Tal vez, para muchos de los que nos lean, profanos y hasta algunos artistas, resultará anómalo el que incluyamos a los guitarristas, en nuestro relato, y no por lo que a las personalidades atañe sino por la guitarra en sí, por ser ésta considerada, generalmente, como un simple instrumento acompañador de canciones y bailes populares, de la cual decía Covarrubias en 1675, "Que era un cencerro de fácil tañer, especialmente en los rasgados, y que no había mozo de caballos que no la tocase." Pero el P. Basilio, gran contrapuntista y organista en el convento de la orden del Cister en Madrid, desmintió completamente tal opinión, sobre dicho instrumento, siendo el primero que estableció el método de tocar punteado, sacándola del uso exclusivo, que hasta entonces tuvo, para acompañar seguidillas, canciones y tiranas.
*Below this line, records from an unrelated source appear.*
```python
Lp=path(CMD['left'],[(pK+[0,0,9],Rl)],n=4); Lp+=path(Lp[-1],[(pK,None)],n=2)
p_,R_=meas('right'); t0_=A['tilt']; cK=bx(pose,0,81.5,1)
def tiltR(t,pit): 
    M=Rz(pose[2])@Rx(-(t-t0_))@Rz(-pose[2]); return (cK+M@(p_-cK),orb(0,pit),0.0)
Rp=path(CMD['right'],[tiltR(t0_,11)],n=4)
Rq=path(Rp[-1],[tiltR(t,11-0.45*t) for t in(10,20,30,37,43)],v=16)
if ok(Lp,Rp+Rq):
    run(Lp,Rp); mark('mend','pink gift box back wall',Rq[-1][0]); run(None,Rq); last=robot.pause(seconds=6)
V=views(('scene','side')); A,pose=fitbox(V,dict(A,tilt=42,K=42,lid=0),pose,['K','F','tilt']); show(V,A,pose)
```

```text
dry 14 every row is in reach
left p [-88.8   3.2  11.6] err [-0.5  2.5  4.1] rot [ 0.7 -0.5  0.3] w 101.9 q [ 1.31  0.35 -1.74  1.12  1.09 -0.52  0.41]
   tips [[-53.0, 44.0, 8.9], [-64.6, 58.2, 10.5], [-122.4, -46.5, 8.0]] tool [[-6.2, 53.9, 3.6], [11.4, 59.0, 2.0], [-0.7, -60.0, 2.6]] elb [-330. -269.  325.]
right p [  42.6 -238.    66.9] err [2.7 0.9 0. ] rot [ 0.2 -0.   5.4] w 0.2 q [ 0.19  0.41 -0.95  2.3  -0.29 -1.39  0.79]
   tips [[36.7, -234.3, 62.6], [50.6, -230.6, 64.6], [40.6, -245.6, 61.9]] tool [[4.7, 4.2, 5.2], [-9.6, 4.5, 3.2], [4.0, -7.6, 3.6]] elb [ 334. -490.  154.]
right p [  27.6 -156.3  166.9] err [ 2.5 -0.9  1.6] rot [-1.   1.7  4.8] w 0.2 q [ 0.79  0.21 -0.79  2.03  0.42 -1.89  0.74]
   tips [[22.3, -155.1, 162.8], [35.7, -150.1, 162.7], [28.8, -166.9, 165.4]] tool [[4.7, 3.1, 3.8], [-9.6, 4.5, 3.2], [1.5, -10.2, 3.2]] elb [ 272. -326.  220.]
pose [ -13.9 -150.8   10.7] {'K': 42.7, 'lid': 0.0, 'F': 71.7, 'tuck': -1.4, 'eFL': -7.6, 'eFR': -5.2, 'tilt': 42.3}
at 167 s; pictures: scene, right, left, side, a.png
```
Desde el siglo XVIII data verdaderamente la importancia de la guitarra, dedicándose a ella artistas que, por su buena ejecución, llegaron a conquistar un nombre distinguido, entre los que sobresalieron, Don Dionisio Aguado, Don José Huertas, D. Fernando Sons, el catalán Ferrer y Esteva, Picornell y otros más, que venciendo dificultades inmensas consiguieron presentar de una manera prodigiosa y admirable todas las buenas cualidades y grandes bellezas de este instrumento de punteo, de invención árabe-española.
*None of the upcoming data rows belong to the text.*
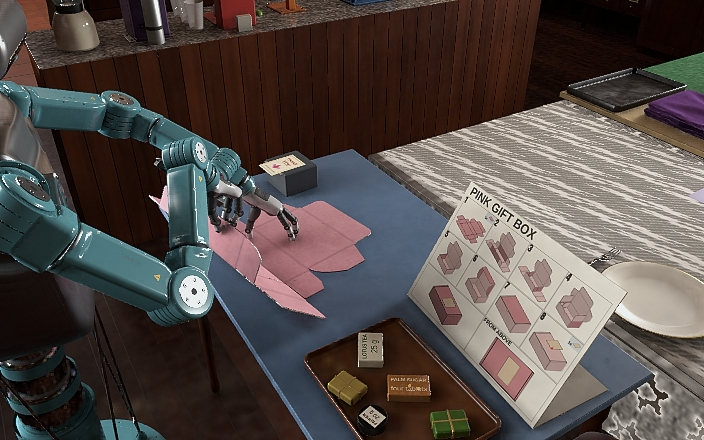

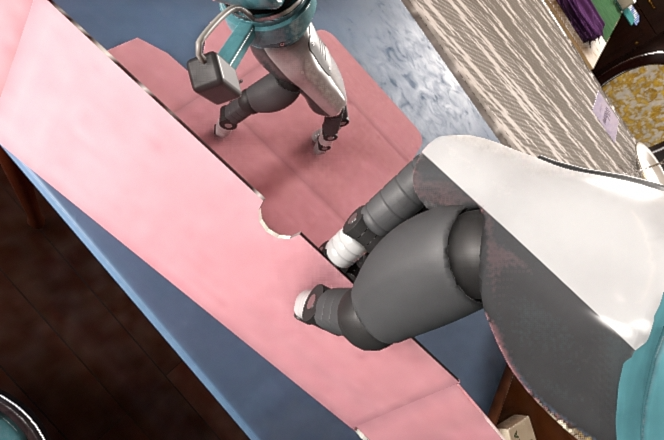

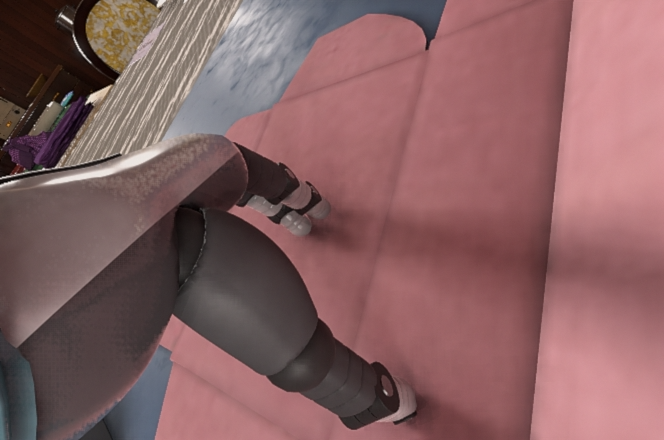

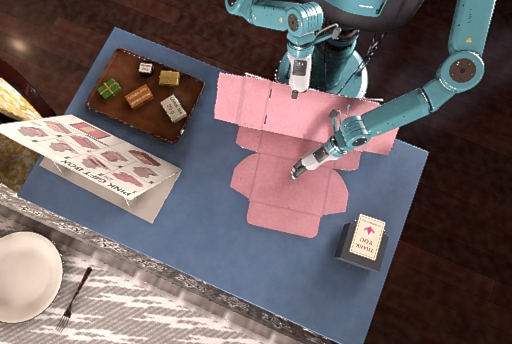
Si este instrumento no ha podido formar parte de la orquesta, acaso porque sus sonidos dulces y apagados no pueden producir sensaciones vivas e impresiones fuertes, es en cambio tan agradable, se presta tanto a la expresión y tiene tan dulce melancolía, que es irresistible en ocasiones dadas. Para la inspiración de un buen artista, posee la guitarra condiciones muy apreciables, y bajo la presión de una mano maestra, sabe responder a los afectos del alma como si fuera la verdadera manifestación del sentimiento que hace herir sus cuerdas. Ella, puede decirse, forma una pequeña orquesta que el pueblo ha adoptado como muy suficiente para satisfacer sus necesidades musicales.

El hecho de haber podido apreciar el arte exquisito de dos portorriqueños guitarristas a los que hemos de referirnos en esta sección, nos ha movido a exponer los antecedentes históricos musicales sobre tal instrumento.

ÁLVAREZ, Hermógenes.—Semi-profesional.

Hace pocos meses que ha fallecido en Caguas en donde residiera por largos años, cultivando por igual el arte y la literatura. Nació en San Juan y con su hermano Don Mauricio aprendió varios instrumentos y composición. Sobresalió como contrabajista y cellista, también, según las necrologías que publicara la prensa de toda la isla, fué un compositor de exquisita factura y delicada inspiración.

Nosotros no tuvimos el honor de conocerle y no hemos visto ni oído sus composiciones por lo que nos vemos privados de emitir opinión alguna, propia. Pero no dudamos un solo instante de su valer, pues habiendo sido su señor padre y su hermano dos de los mejores músicos del país, la herencia le abona.

ÁLVAREZ, Mauricio.—Violinista profesional.

Nació en San Juan el año 1842.

Con su padre Don José, músico distinguidísimo que dirigió las bandas militares de "Granada" y "Cataluña", trasladándose en 1851 a Caguas en donde puede decirse que fué el primer maestro que difundió la buena enseñanza general del arte, aprendió nuestro biografiado, teoría musical, solfeo, armonía y composición.